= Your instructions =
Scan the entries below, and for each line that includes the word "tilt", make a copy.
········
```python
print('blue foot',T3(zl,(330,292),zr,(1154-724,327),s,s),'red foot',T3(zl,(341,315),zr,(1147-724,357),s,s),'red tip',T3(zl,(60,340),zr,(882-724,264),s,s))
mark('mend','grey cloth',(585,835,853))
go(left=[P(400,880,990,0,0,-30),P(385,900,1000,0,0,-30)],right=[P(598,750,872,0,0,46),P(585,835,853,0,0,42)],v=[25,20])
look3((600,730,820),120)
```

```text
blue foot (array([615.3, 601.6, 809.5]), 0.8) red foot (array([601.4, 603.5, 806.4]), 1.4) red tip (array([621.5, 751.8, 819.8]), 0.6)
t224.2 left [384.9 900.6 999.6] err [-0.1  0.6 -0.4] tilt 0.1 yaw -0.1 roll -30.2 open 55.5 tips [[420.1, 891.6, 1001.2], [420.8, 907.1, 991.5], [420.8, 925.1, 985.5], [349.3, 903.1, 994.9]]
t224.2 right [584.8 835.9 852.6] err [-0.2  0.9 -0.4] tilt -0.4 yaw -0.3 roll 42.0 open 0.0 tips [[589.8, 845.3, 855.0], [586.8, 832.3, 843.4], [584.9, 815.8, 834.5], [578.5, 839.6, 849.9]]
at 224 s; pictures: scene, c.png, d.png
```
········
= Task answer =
t224.2 left [384.9 900.6 999.6] err [-0.1  0.6 -0.4] tilt 0.1 yaw -0.1 roll -30.2 open 55.5 tips [[420.1, 891.6, 1001.2], [420.8, 907.1, 991.5], [420.8, 925.1, 985.5], [349.3, 903.1, 994.9]]
t224.2 right [584.8 835.9 852.6] err [-0.2  0.9 -0.4] tilt -0.4 yaw -0.3 roll 42.0 open 0.0 tips [[589.8, 845.3, 855.0], [586.8, 832.3, 843.4], [584.9, 815.8, 834.5], [578.5, 839.6, 849.9]]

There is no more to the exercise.